More, sort of: Corporate PR, undisclosed corporate PR, inside baseball and the incomparable Robbie Paplin.
Still more: Batelle:
Time Warner May Cut 1,000 Jobs Due to Strike
McGraw-Hill to Cut 611 Jobs; More May Come
Martha Stewart Said to Lay Off More Staff
Chicago Sun-Times Reduces Size, Cuts Jobs
Seattle Times Plans to Cut Its Work Force
Technorati Tags: disintermediation, real estate, real estate marketing, technology
Robbie says:
I’m sure Yahoo & Microsoft laughed when Google Adwords was born too. Frankly, I think this is a brilliant idea.
January 9, 2008 — 9:30 am
Greg Swann says:
That’s funny — I was linking to you as you were commenting. It may it fact be a great idea. But is it the same one ham sliced thinner?
January 9, 2008 — 9:39 am
A reader says:
It might be thinner sliced ham, but you could say the same about coppa. Meat lovers like that super thin salame a lot.
Seriously though this could be a very good deal for listings publishers if they “get” the 21st century concept that more eyeballs seeing their listings means more chances to sell those houses. They’re gonna need all the help they can get this year.
January 9, 2008 — 10:10 am
Robbie says:
BTW, I meant Google AdSense, not AdWords as I originally posted….
Trulia, as popular as it might be in RE.net circles, still gets a lot less web traffic than a major metropolitan newspaper. Granted, Trulia has partnered with smaller properties so far, but if gets enough of them, I think it’s AdSense all over again.
I think the trick for Trulia is finding the right publishing partners, that give it the right kind of traffic. (People interesting in Real Estate, who don’t already visit Trulia). According to, Realtor.com’s media kit, Trulia is still a small time player. A few hundred thousand visitors here, a few hundred thousand visitors there, and pretty soon, you have real traffic.
January 9, 2008 — 10:15 am
Arlington Virginia Condos — Jay says:
In 90+% of the time, the same person who finds the home on trulia who is a serious prospect will also be finding it on local MLS anyway. From a LA’s (listing agent) perspective they gone next to nothing by having their listings posted outside the MLS unless they are marketing themselves to local homeowners. For selling agents (in our region they represent the buyer)it could act as a doorway to your website, but it’s payback is infinitesimal to organic rankings in google.
January 9, 2008 — 11:08 am
Tony says:
We have been doing something similar with property videos since July.
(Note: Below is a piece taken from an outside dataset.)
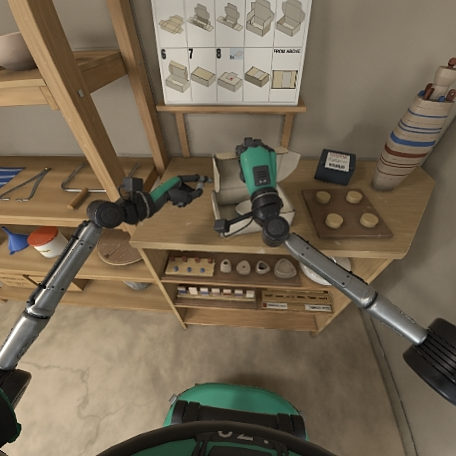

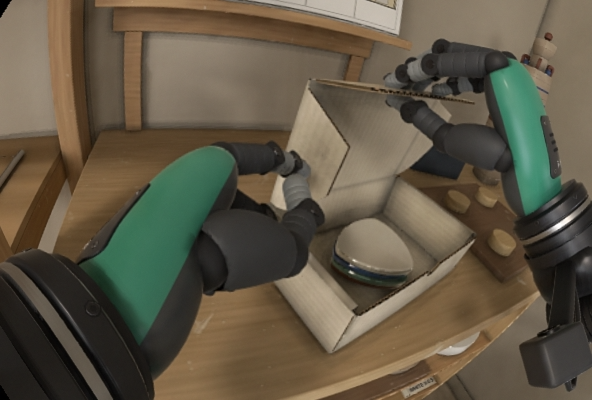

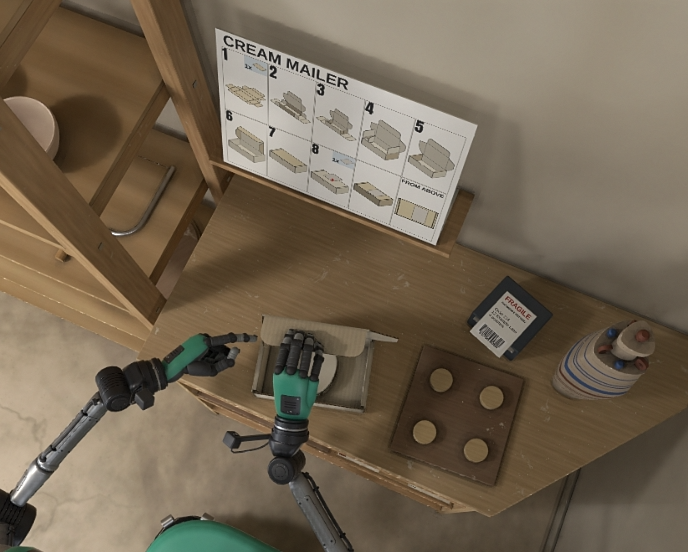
We have a drop-in video content management system where videos are presented with the same look, feel, and branding as the hosting organization (usually listing portals).
The trick is definitely having the right publishing partner (as Robbie above mentioned). For us, the methodology works particularly well for tapping into the international investor market.
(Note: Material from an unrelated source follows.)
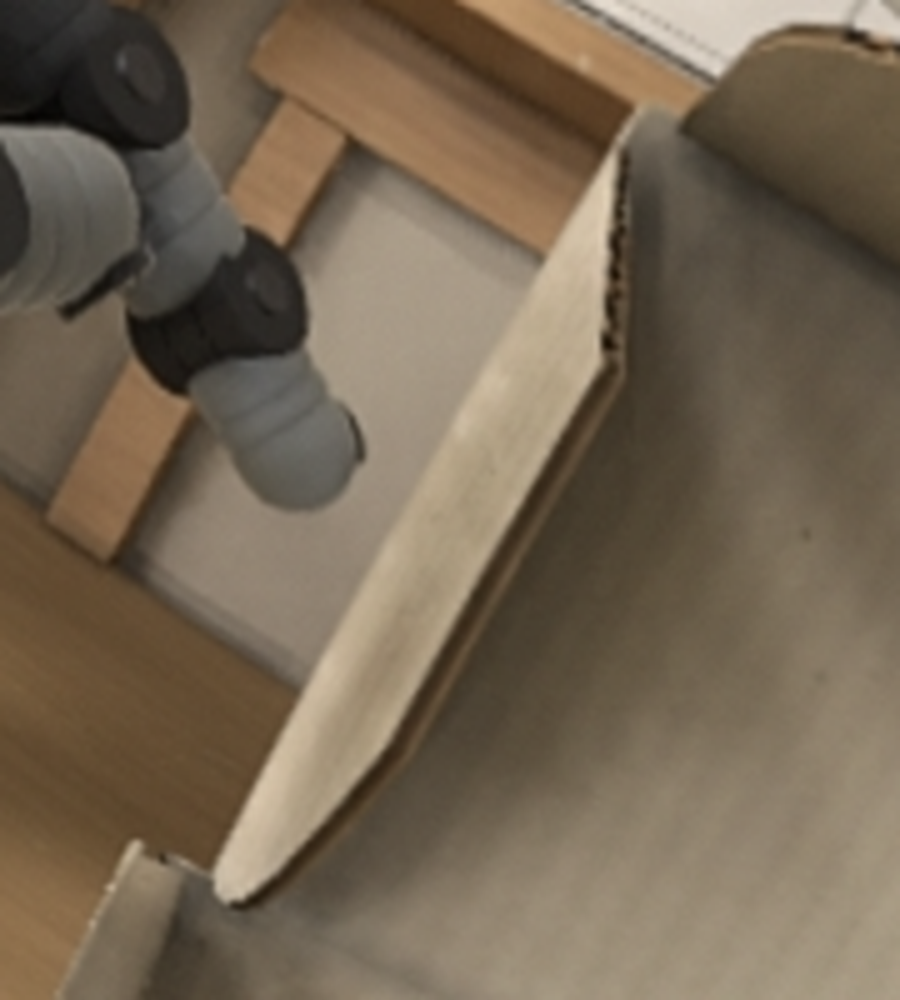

For instance, many international investors are not accustomed to going to an MLS so they frequent popular international listings sites (even for US listings). By integrating property video in multiple langages onto fairly high traffic international listing sites, we’ve managed to drive a decent mix of prospective buyers to our videos. The video traffic for our customers has risen significantly as a result and a fair number of sales have resulted from this approach. From what we can tell, everyone wins.
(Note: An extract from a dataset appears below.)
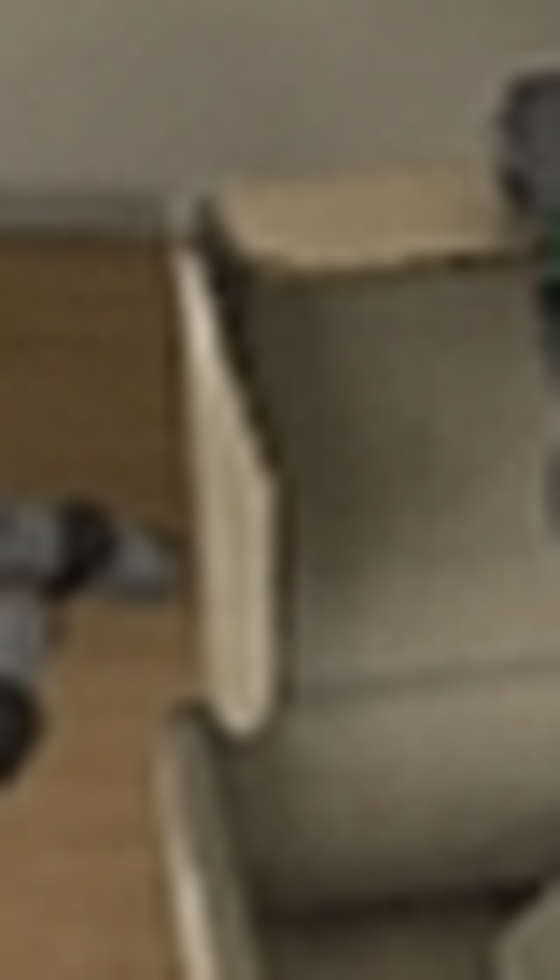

The google advantage comes from the Google juice of the partners and the set of frequent visitors that partner sites have built over time. Our videos just ride the coattails of those that have the juice and/or following.
Tony
January 9, 2008 — 12:11 pm
John Wake says:
I think it’s brilliant.
Both Trulia and the publisher make money. What’s not to like?
Oh… people might search on Phoenix New Times for homes instead of my IDX sites? Yeah but people willing to thumb through forests of audio equipment ads really aren’t my clientèle.
Even if they were my clientèle, they are competing fair and square.
Is it cutting the ham too thin? Not if the publisher ends up making money.